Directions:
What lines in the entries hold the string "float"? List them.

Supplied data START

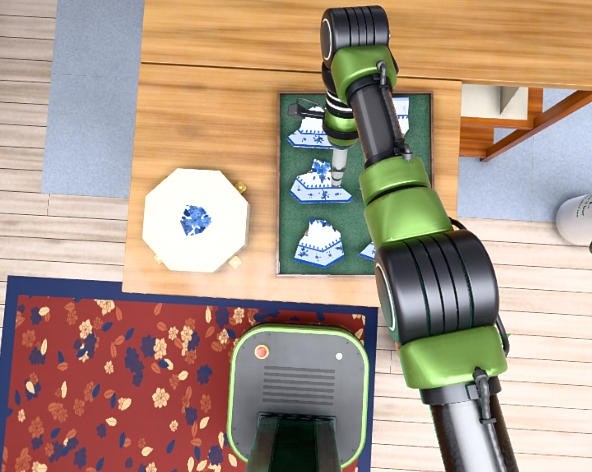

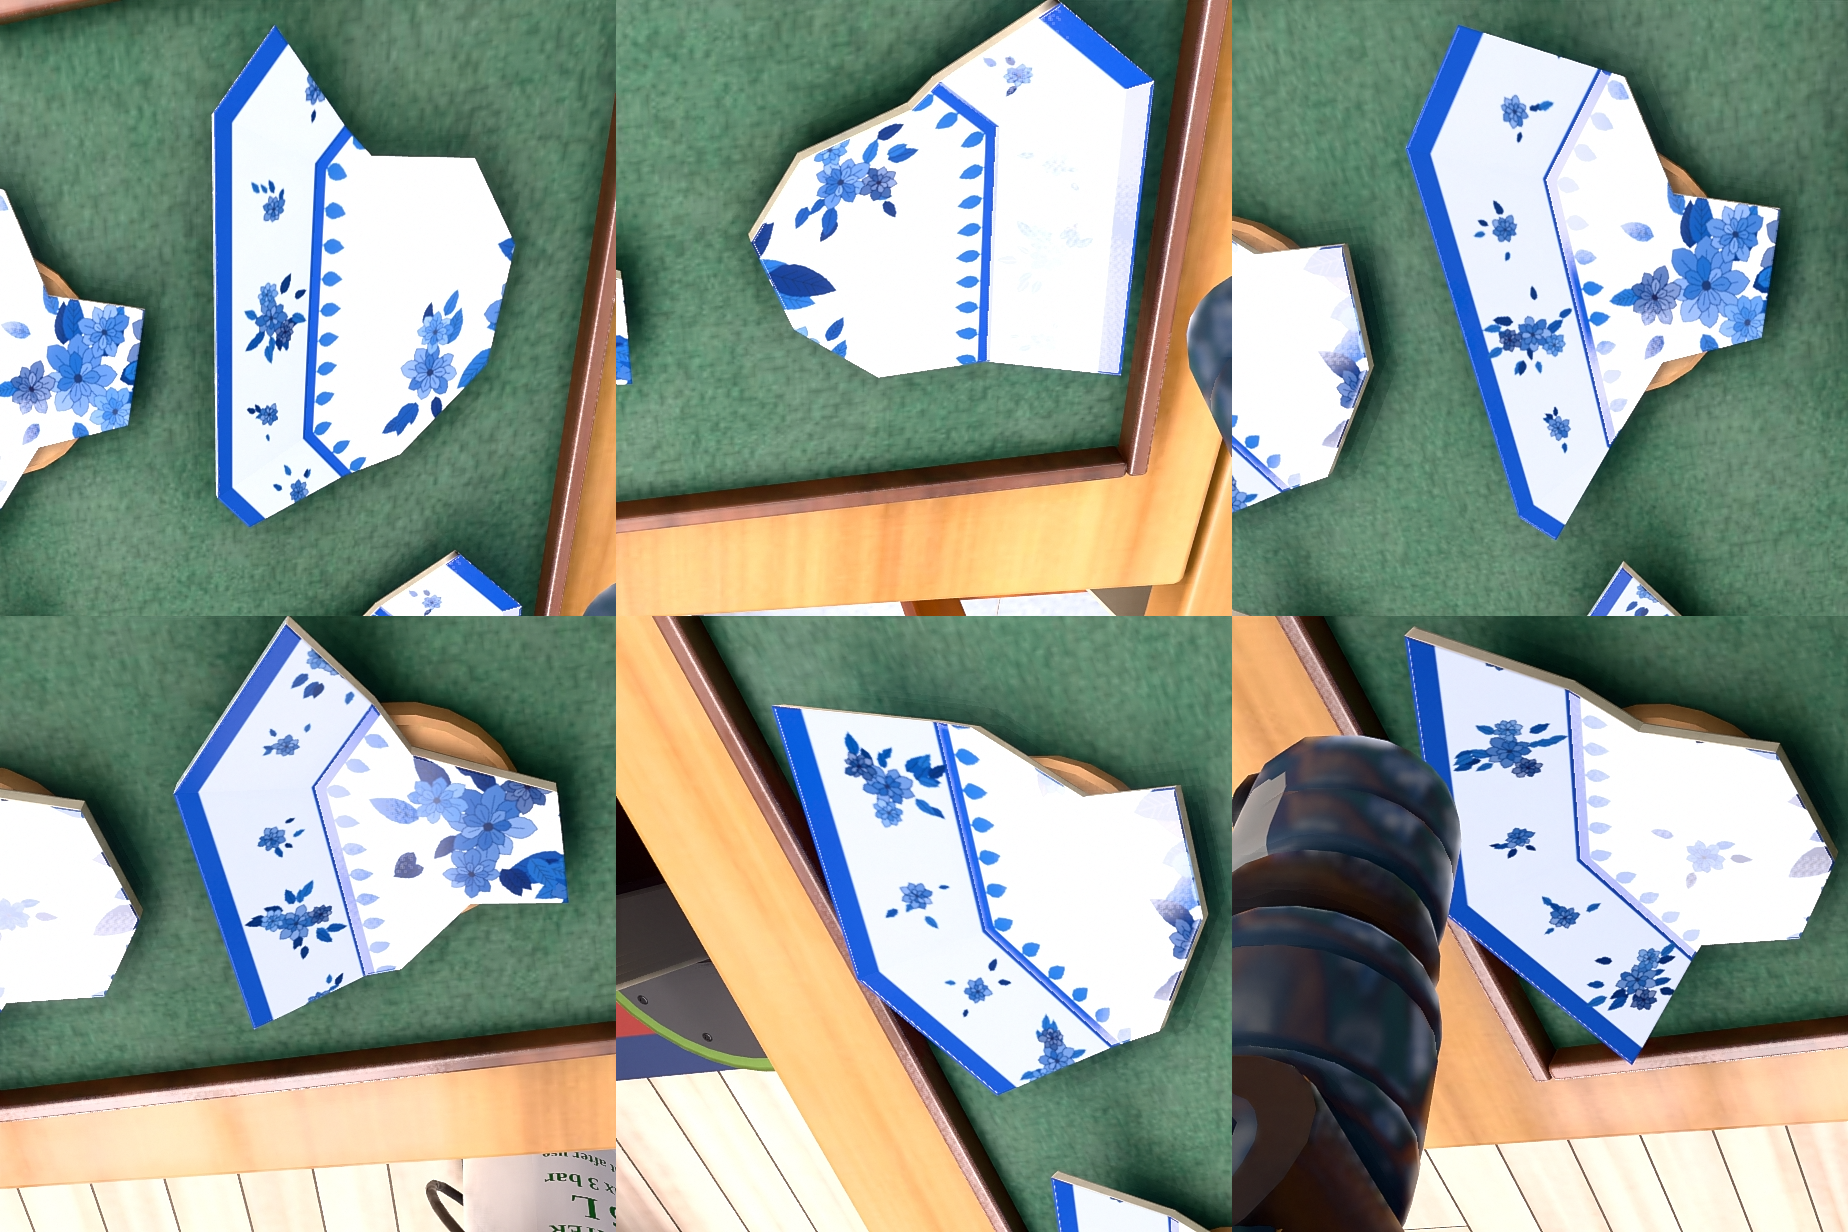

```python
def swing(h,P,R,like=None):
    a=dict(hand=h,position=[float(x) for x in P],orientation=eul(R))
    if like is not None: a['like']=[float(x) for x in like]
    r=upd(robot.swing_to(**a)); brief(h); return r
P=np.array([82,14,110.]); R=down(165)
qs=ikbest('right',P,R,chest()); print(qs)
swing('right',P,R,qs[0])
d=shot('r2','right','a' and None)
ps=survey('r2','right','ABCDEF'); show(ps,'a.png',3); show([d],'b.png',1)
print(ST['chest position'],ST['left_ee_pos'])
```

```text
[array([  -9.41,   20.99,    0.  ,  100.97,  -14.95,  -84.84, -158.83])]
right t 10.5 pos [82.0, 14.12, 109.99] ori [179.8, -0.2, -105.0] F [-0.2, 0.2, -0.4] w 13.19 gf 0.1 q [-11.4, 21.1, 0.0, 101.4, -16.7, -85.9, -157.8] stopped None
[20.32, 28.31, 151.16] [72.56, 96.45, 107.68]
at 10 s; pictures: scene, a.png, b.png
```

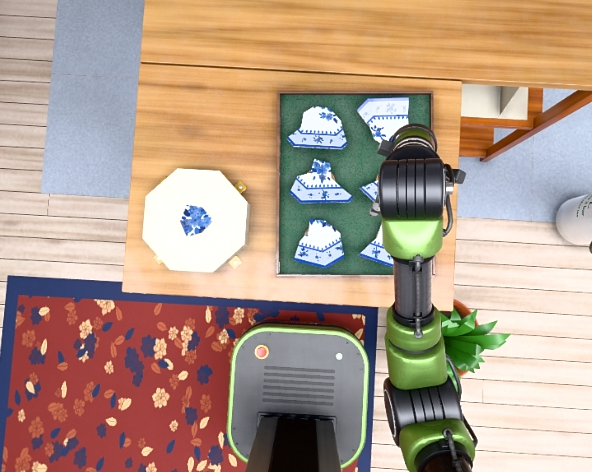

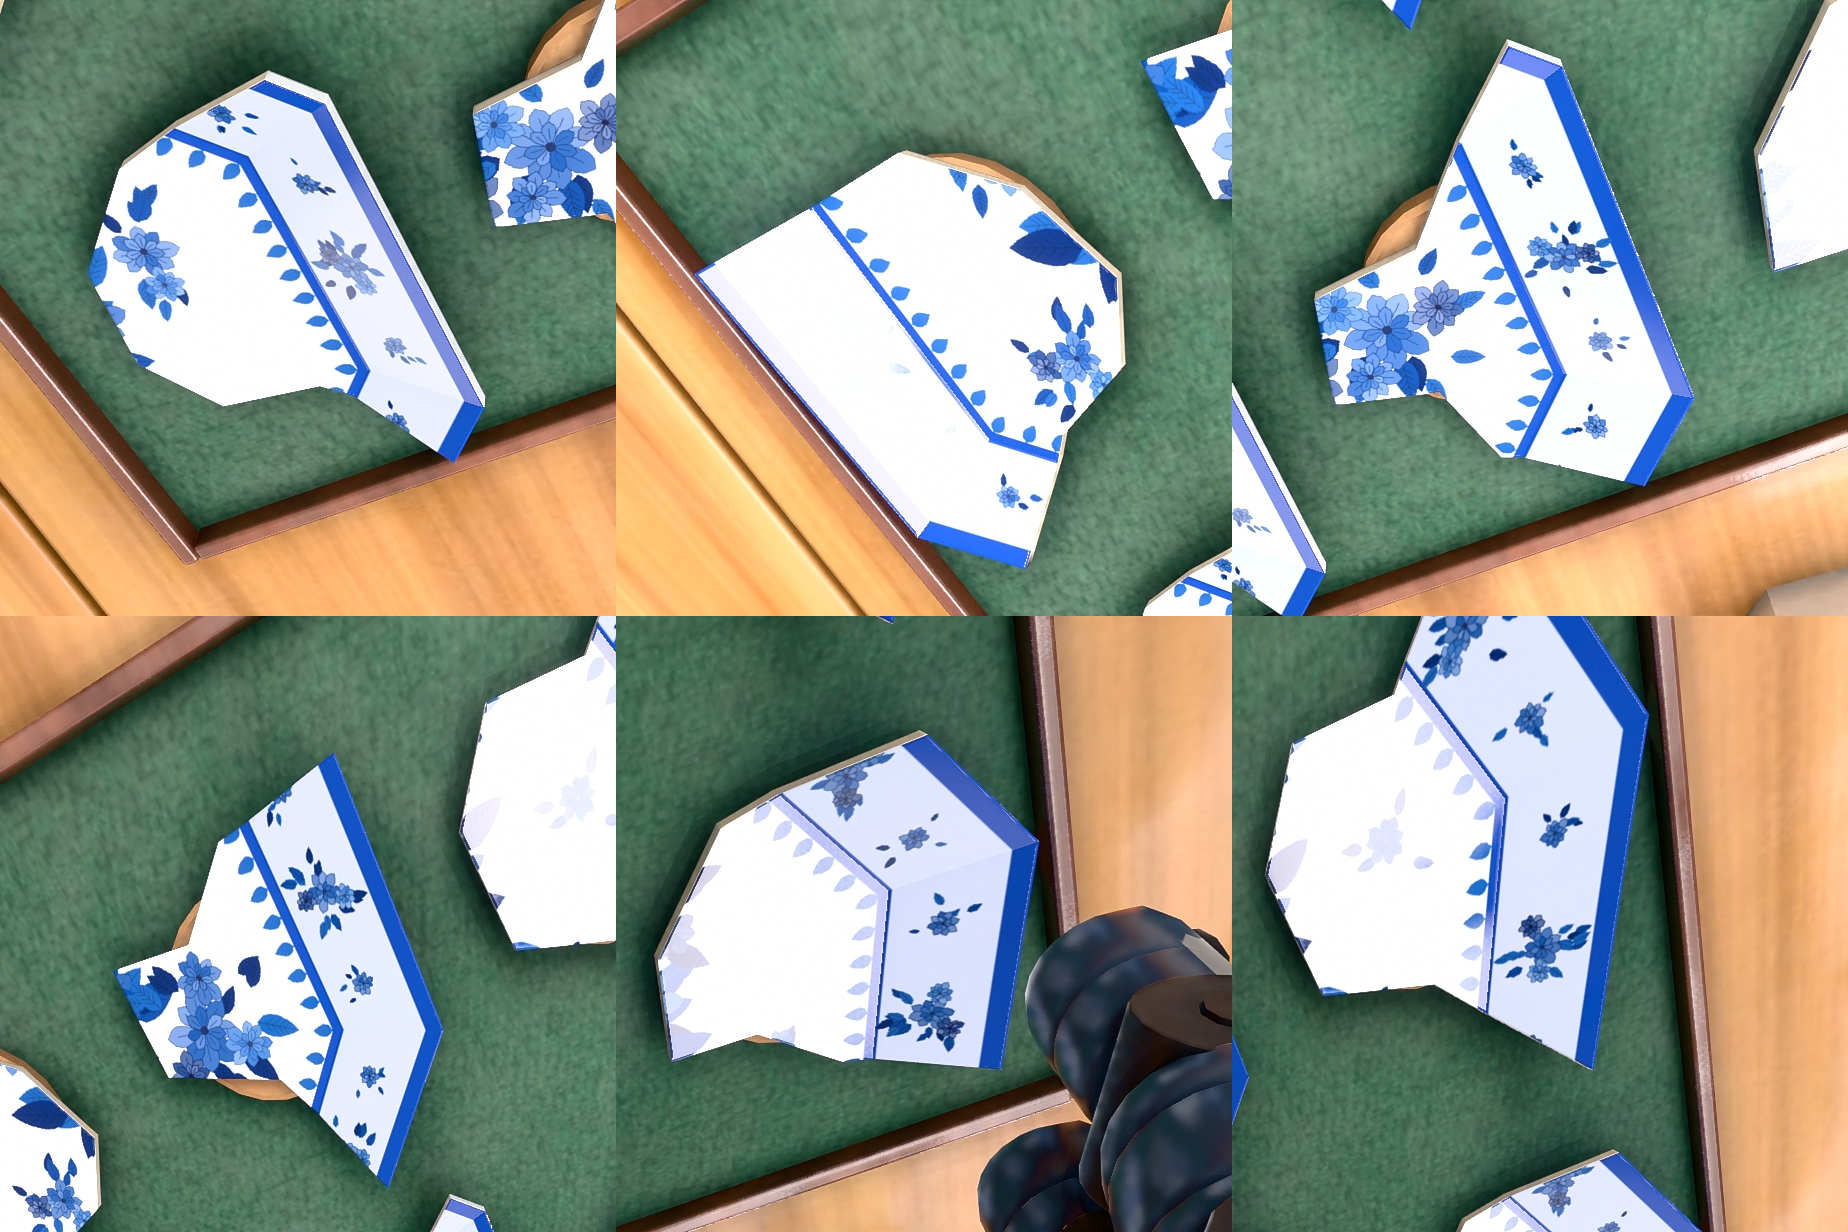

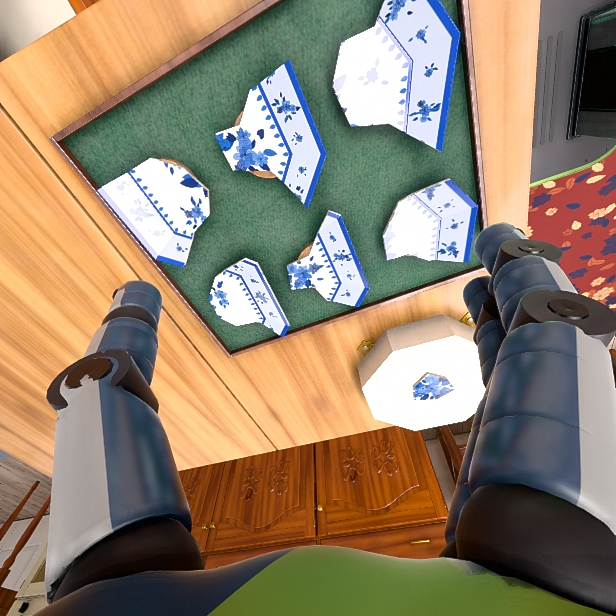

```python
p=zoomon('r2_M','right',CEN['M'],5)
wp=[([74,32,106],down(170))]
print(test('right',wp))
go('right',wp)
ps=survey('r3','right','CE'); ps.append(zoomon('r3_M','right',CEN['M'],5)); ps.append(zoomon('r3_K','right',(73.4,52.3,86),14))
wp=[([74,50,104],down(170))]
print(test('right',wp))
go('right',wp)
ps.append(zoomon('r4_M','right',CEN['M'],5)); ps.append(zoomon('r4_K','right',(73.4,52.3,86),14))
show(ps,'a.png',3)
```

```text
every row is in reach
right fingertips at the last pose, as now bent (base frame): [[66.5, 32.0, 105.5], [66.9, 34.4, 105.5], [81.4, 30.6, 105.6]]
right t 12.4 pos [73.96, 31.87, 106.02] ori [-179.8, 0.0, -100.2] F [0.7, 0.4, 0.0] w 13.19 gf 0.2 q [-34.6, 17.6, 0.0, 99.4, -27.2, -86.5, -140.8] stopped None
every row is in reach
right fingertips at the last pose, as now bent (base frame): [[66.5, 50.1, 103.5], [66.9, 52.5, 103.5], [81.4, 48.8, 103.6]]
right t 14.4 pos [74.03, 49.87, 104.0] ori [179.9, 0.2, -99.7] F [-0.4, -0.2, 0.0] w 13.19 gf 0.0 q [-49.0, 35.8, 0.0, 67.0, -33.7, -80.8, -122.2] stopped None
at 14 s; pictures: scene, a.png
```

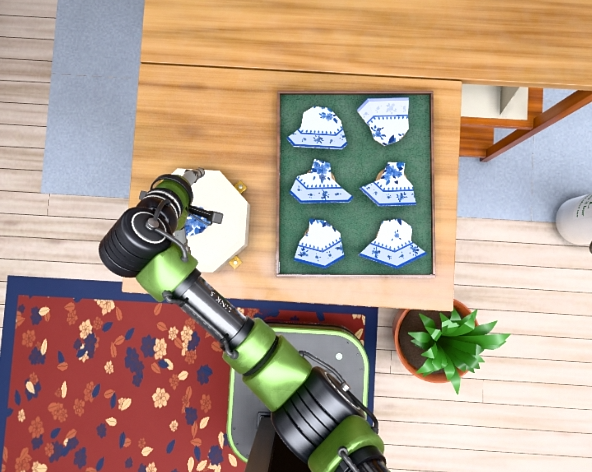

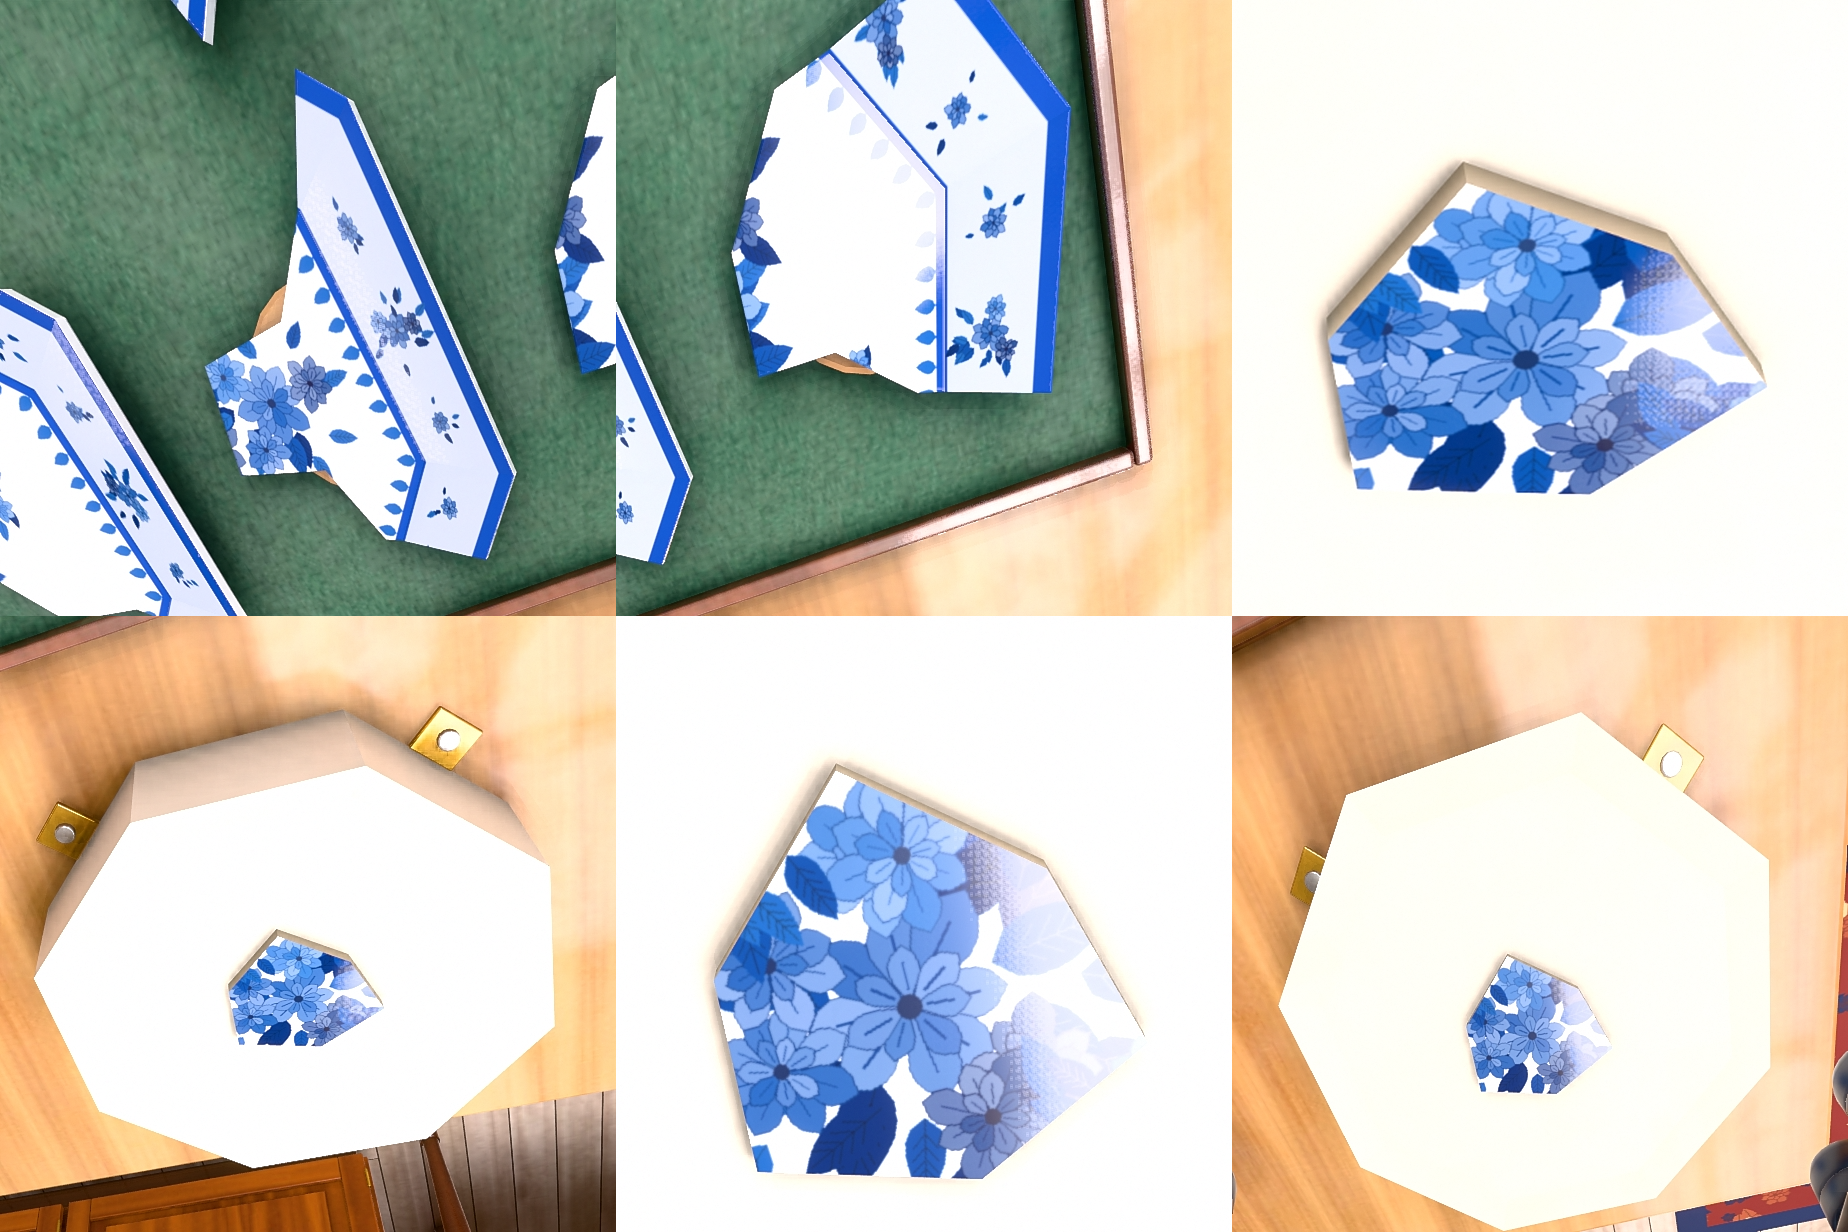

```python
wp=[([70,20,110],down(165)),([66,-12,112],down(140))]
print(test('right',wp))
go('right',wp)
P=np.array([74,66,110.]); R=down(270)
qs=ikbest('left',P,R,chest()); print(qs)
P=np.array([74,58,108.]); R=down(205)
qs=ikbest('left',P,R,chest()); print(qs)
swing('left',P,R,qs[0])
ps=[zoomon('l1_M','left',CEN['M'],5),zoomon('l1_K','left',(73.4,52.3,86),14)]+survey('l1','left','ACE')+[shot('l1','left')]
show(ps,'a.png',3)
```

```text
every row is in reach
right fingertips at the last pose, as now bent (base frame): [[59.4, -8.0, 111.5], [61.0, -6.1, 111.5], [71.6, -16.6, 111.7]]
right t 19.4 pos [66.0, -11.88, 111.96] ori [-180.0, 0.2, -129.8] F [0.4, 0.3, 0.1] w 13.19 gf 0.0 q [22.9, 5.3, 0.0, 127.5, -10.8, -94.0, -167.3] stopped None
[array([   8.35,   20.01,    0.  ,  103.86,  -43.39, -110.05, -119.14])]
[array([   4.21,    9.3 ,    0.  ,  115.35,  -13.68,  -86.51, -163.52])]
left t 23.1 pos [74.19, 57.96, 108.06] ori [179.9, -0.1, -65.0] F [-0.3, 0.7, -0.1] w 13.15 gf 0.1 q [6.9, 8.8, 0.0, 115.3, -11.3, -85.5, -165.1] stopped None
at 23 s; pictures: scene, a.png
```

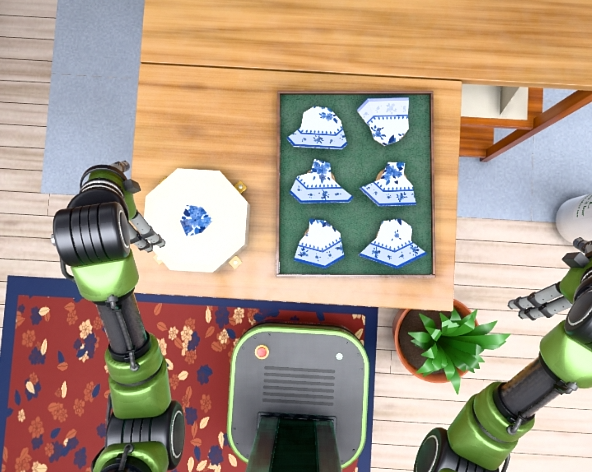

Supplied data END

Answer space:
    a=dict(hand=h,position=[float(x) for x in P],orientation=eul(R))
    if like is not None: a['like']=[float(x) for x in like]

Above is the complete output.